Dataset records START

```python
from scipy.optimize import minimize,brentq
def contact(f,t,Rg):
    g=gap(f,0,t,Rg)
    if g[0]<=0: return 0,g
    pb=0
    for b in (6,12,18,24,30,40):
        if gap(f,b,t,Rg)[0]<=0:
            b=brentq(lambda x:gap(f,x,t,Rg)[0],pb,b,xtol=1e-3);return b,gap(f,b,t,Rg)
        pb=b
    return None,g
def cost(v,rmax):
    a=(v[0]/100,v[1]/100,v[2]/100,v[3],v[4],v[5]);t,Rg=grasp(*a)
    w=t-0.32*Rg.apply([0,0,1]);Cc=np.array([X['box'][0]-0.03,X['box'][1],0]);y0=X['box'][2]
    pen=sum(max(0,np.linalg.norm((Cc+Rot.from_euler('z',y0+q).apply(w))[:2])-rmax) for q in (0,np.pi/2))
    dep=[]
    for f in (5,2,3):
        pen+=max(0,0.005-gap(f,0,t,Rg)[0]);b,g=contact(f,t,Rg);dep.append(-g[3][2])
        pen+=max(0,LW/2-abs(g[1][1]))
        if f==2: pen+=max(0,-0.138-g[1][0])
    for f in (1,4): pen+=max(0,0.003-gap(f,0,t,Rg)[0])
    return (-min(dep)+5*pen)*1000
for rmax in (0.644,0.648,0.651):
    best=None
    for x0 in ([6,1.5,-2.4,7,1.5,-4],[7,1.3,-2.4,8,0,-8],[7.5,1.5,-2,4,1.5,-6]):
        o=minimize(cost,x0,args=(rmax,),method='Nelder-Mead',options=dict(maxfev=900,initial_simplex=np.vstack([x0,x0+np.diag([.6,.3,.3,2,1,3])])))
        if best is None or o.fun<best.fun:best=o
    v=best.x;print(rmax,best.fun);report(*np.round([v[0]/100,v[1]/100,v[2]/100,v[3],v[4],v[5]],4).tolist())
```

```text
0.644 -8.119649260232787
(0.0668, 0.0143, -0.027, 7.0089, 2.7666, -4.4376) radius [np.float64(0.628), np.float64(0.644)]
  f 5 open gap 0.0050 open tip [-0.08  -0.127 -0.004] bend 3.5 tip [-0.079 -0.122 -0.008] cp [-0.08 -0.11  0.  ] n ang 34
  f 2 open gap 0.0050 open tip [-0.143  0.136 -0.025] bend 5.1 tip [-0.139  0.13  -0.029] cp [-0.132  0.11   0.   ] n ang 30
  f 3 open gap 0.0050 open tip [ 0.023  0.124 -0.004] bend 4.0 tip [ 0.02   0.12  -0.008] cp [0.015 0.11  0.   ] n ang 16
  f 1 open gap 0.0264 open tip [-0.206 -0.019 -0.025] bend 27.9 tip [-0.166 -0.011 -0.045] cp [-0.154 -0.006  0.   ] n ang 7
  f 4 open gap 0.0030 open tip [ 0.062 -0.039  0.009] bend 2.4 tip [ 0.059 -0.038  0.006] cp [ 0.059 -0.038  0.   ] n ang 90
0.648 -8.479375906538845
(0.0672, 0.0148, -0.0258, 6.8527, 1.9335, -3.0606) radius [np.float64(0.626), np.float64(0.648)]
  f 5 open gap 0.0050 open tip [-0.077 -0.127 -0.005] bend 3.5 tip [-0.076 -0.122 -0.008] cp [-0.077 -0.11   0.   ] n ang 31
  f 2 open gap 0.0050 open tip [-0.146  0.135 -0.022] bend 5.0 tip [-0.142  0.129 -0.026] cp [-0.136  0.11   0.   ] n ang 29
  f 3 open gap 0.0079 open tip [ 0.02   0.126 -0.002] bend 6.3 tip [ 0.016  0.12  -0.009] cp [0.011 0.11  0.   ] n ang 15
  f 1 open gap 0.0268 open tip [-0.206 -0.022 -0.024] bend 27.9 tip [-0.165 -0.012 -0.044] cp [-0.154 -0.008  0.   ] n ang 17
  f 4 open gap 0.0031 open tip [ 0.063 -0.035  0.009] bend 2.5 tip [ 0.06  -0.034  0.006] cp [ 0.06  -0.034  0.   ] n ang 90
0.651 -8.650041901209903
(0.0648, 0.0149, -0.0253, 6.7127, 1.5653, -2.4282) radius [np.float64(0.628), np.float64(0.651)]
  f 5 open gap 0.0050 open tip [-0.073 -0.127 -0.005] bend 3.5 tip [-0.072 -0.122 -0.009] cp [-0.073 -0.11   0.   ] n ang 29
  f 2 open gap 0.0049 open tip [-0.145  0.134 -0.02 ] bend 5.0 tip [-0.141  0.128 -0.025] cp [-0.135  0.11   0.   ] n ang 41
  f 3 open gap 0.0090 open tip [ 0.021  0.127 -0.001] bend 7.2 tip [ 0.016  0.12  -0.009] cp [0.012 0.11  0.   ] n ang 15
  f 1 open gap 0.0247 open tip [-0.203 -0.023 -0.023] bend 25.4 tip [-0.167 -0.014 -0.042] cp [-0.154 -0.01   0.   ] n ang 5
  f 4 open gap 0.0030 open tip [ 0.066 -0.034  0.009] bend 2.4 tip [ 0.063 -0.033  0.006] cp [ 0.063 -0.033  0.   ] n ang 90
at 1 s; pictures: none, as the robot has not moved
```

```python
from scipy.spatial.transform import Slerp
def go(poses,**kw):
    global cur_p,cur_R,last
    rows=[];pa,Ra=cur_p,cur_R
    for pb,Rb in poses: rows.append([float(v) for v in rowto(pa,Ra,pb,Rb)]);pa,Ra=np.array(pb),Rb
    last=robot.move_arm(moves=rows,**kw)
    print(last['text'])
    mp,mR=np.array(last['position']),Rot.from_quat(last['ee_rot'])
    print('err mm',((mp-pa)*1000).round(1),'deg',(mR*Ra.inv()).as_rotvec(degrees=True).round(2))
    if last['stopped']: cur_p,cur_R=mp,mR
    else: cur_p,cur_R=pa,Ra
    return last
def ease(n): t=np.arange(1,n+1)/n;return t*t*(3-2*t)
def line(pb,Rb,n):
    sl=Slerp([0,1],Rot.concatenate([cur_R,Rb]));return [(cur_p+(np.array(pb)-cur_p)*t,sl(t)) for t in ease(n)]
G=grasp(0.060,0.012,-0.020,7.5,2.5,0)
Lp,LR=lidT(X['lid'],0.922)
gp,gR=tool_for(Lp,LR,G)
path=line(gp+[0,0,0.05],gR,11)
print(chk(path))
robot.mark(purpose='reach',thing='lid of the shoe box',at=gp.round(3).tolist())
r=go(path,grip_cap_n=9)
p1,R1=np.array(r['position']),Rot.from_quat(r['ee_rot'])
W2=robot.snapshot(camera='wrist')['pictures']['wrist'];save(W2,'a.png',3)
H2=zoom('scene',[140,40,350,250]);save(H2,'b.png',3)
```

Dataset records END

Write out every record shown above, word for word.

```python
from scipy.optimize import minimize,brentq
def contact(f,t,Rg):
    g=gap(f,0,t,Rg)
    if g[0]<=0: return 0,g
    pb=0
    for b in (6,12,18,24,30,40):
        if gap(f,b,t,Rg)[0]<=0:
            b=brentq(lambda x:gap(f,x,t,Rg)[0],pb,b,xtol=1e-3);return b,gap(f,b,t,Rg)
        pb=b
    return None,g
def cost(v,rmax):
    a=(v[0]/100,v[1]/100,v[2]/100,v[3],v[4],v[5]);t,Rg=grasp(*a)
    w=t-0.32*Rg.apply([0,0,1]);Cc=np.array([X['box'][0]-0.03,X['box'][1],0]);y0=X['box'][2]
    pen=sum(max(0,np.linalg.norm((Cc+Rot.from_euler('z',y0+q).apply(w))[:2])-rmax) for q in (0,np.pi/2))
    dep=[]
    for f in (5,2,3):
        pen+=max(0,0.005-gap(f,0,t,Rg)[0]);b,g=contact(f,t,Rg);dep.append(-g[3][2])
        pen+=max(0,LW/2-abs(g[1][1]))
        if f==2: pen+=max(0,-0.138-g[1][0])
    for f in (1,4): pen+=max(0,0.003-gap(f,0,t,Rg)[0])
    return (-min(dep)+5*pen)*1000
for rmax in (0.644,0.648,0.651):
    best=None
    for x0 in ([6,1.5,-2.4,7,1.5,-4],[7,1.3,-2.4,8,0,-8],[7.5,1.5,-2,4,1.5,-6]):
        o=minimize(cost,x0,args=(rmax,),method='Nelder-Mead',options=dict(maxfev=900,initial_simplex=np.vstack([x0,x0+np.diag([.6,.3,.3,2,1,3])])))
        if best is None or o.fun<best.fun:best=o
    v=best.x;print(rmax,best.fun);report(*np.round([v[0]/100,v[1]/100,v[2]/100,v[3],v[4],v[5]],4).tolist())
```

```text
0.644 -8.119649260232787
(0.0668, 0.0143, -0.027, 7.0089, 2.7666, -4.4376) radius [np.float64(0.628), np.float64(0.644)]
  f 5 open gap 0.0050 open tip [-0.08  -0.127 -0.004] bend 3.5 tip [-0.079 -0.122 -0.008] cp [-0.08 -0.11  0.  ] n ang 34
  f 2 open gap 0.0050 open tip [-0.143  0.136 -0.025] bend 5.1 tip [-0.139  0.13  -0.029] cp [-0.132  0.11   0.   ] n ang 30
  f 3 open gap 0.0050 open tip [ 0.023  0.124 -0.004] bend 4.0 tip [ 0.02   0.12  -0.008] cp [0.015 0.11  0.   ] n ang 16
  f 1 open gap 0.0264 open tip [-0.206 -0.019 -0.025] bend 27.9 tip [-0.166 -0.011 -0.045] cp [-0.154 -0.006  0.   ] n ang 7
  f 4 open gap 0.0030 open tip [ 0.062 -0.039  0.009] bend 2.4 tip [ 0.059 -0.038  0.006] cp [ 0.059 -0.038  0.   ] n ang 90
0.648 -8.479375906538845
(0.0672, 0.0148, -0.0258, 6.8527, 1.9335, -3.0606) radius [np.float64(0.626), np.float64(0.648)]
  f 5 open gap 0.0050 open tip [-0.077 -0.127 -0.005] bend 3.5 tip [-0.076 -0.122 -0.008] cp [-0.077 -0.11   0.   ] n ang 31
  f 2 open gap 0.0050 open tip [-0.146  0.135 -0.022] bend 5.0 tip [-0.142  0.129 -0.026] cp [-0.136  0.11   0.   ] n ang 29
  f 3 open gap 0.0079 open tip [ 0.02   0.126 -0.002] bend 6.3 tip [ 0.016  0.12  -0.009] cp [0.011 0.11  0.   ] n ang 15
  f 1 open gap 0.0268 open tip [-0.206 -0.022 -0.024] bend 27.9 tip [-0.165 -0.012 -0.044] cp [-0.154 -0.008  0.   ] n ang 17
  f 4 open gap 0.0031 open tip [ 0.063 -0.035  0.009] bend 2.5 tip [ 0.06  -0.034  0.006] cp [ 0.06  -0.034  0.   ] n ang 90
0.651 -8.650041901209903
(0.0648, 0.0149, -0.0253, 6.7127, 1.5653, -2.4282) radius [np.float64(0.628), np.float64(0.651)]
  f 5 open gap 0.0050 open tip [-0.073 -0.127 -0.005] bend 3.5 tip [-0.072 -0.122 -0.009] cp [-0.073 -0.11   0.   ] n ang 29
  f 2 open gap 0.0049 open tip [-0.145  0.134 -0.02 ] bend 5.0 tip [-0.141  0.128 -0.025] cp [-0.135  0.11   0.   ] n ang 41
  f 3 open gap 0.0090 open tip [ 0.021  0.127 -0.001] bend 7.2 tip [ 0.016  0.12  -0.009] cp [0.012 0.11  0.   ] n ang 15
  f 1 open gap 0.0247 open tip [-0.203 -0.023 -0.023] bend 25.4 tip [-0.167 -0.014 -0.042] cp [-0.154 -0.01   0.   ] n ang 5
  f 4 open gap 0.0030 open tip [ 0.066 -0.034  0.009] bend 2.4 tip [ 0.063 -0.033  0.006] cp [ 0.063 -0.033  0.   ] n ang 90
at 1 s; pictures: none, as the robot has not moved
```

```python
from scipy.spatial.transform import Slerp
def go(poses,**kw):
    global cur_p,cur_R,last
    rows=[];pa,Ra=cur_p,cur_R
    for pb,Rb in poses: rows.append([float(v) for v in rowto(pa,Ra,pb,Rb)]);pa,Ra=np.array(pb),Rb
    last=robot.move_arm(moves=rows,**kw)
    print(last['text'])
    mp,mR=np.array(last['position']),Rot.from_quat(last['ee_rot'])
    print('err mm',((mp-pa)*1000).round(1),'deg',(mR*Ra.inv()).as_rotvec(degrees=True).round(2))
    if last['stopped']: cur_p,cur_R=mp,mR
    else: cur_p,cur_R=pa,Ra
    return last
def ease(n): t=np.arange(1,n+1)/n;return t*t*(3-2*t)
def line(pb,Rb,n):
    sl=Slerp([0,1],Rot.concatenate([cur_R,Rb]));return [(cur_p+(np.array(pb)-cur_p)*t,sl(t)) for t in ease(n)]
G=grasp(0.060,0.012,-0.020,7.5,2.5,0)
Lp,LR=lidT(X['lid'],0.922)
gp,gR=tool_for(Lp,LR,G)
path=line(gp+[0,0,0.05],gR,11)
print(chk(path))
robot.mark(purpose='reach',thing='lid of the shoe box',at=gp.round(3).tolist())
r=go(path,grip_cap_n=9)
p1,R1=np.array(r['position']),Rot.from_quat(r['ee_rot'])
W2=robot.snapshot(camera='wrist')['pictures']['wrist'];save(W2,'a.png',3)
H2=zoom('scene',[140,40,350,250]);save(H2,'b.png',3)
```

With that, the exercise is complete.